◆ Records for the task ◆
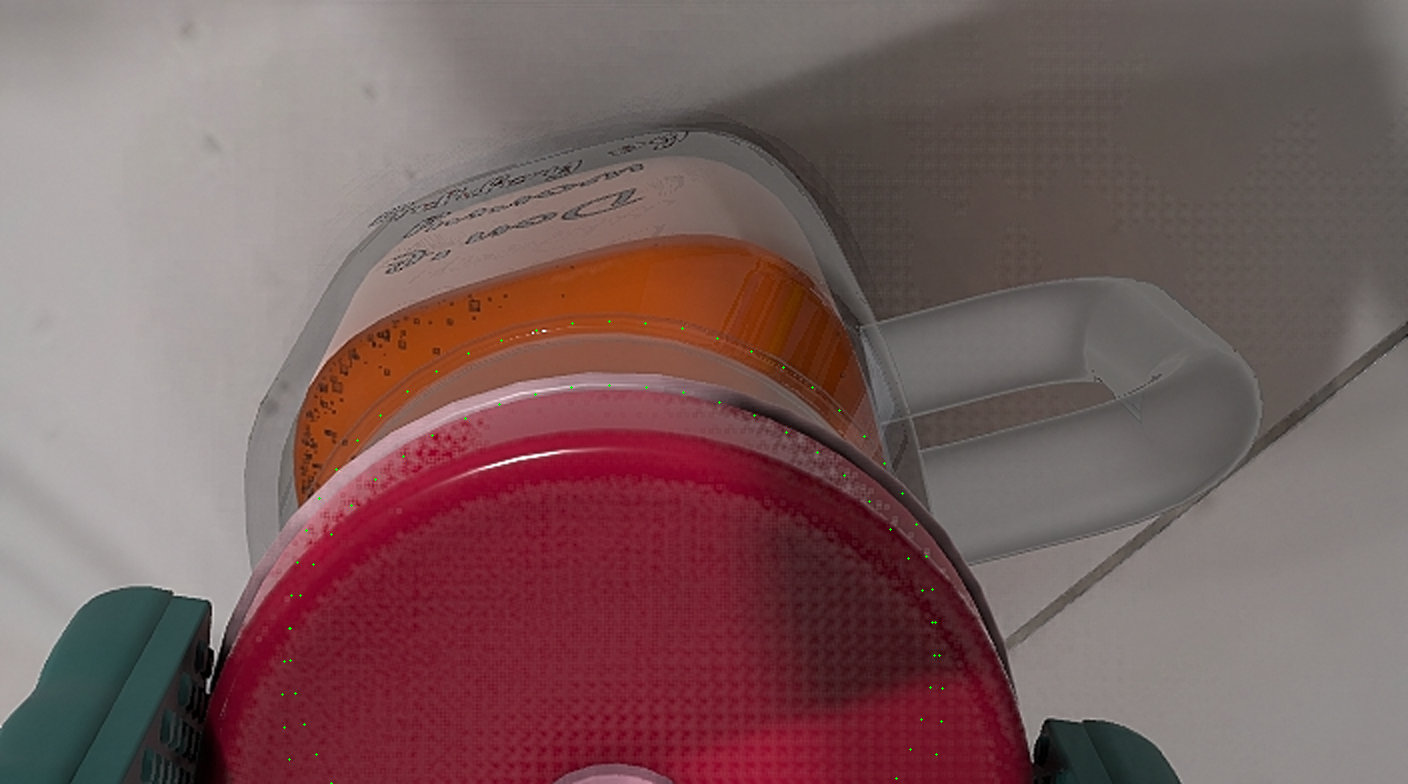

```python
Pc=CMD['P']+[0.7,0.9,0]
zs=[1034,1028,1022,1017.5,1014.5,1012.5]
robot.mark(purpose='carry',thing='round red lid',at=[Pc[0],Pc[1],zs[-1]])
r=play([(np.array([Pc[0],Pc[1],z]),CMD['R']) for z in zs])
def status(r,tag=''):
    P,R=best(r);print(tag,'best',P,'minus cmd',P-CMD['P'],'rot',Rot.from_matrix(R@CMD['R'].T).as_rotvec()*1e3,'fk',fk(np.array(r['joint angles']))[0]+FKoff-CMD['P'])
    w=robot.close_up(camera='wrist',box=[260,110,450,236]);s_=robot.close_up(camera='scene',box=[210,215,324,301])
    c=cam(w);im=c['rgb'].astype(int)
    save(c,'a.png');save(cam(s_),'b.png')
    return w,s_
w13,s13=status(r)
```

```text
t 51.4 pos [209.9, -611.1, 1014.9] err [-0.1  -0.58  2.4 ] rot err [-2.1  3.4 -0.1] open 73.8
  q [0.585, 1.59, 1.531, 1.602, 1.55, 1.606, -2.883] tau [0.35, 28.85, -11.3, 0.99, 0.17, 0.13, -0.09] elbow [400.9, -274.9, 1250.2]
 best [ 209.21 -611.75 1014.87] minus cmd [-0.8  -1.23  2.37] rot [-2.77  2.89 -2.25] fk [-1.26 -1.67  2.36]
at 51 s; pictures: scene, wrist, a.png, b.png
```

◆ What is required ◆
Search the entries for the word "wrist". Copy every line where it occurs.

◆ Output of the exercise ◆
    w=robot.close_up(camera='wrist',box=[260,110,450,236]);s_=robot.close_up(camera='scene',box=[210,215,324,301])
at 51 s; pictures: scene, wrist, a.png, b.png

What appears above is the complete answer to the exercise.